At the time, too, we’d taken in a bunch of cats that our neighbors abandoned when they moved a few weeks before. One of those cats, Mu, who Violet had rather fallen in love with, was seized by our neighbor’s dog and killed. They both – the cat and the neighbor’s dog – somehow got into a fenced off portion of our yards that we powerless to access, but it all happened right in front of us. It was brutal. This would be in and of itself rather tragic, but she had already been in the trenches of grief and depression. There had been a lot of loss in her life recently and it’d been building, draining, challenging: Four very close family members and a friend all within a year or so, all in tragic ways. This sweet new kitty had been a bright spot of hope, and his violent death rocked an already distressed boat and she tumbled even deeper.
Meanwhile, the painting was on the proverbial back burner, but prominent on the wall of my studio. I kept looking at it: this messy and incomplete vision of beauty that seemed so distant and burdened. This sense of wonder was surrounded by despair.

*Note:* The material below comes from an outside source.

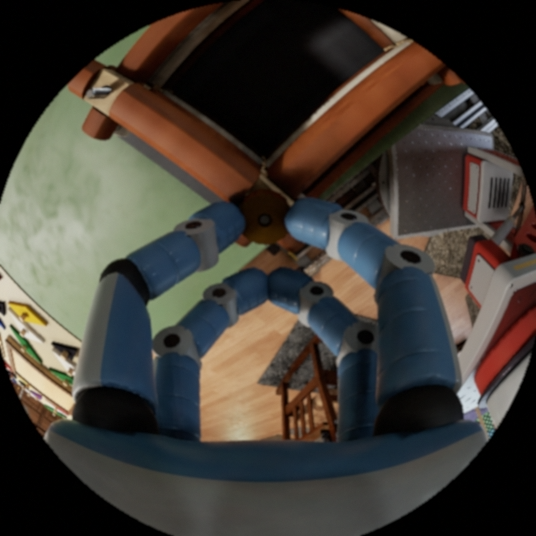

Everything hurt all the time.
Yet, I kept seeing – or trying to see – this painting as her in one of her highest forms. She sat for my reference photos, after all, as she frequently does, even though it’s never really the intention to paint her specifically. Violet is a powerful woman, this amazing force in my world. She has a wonderful way of seeing everything all at once like no one else can. And she can take it all in and find relationships, memorize moments, and she manages it pretty well, for the most part. So we’d have our arguments as all couples do and it’d be this pool of sad and I’d come back to this painting that didn’t even seem to be about anything anymore. It was supposed to be a vision of clarity yet everything felt so unclear. So raw and vulnerable. Nothing made sense.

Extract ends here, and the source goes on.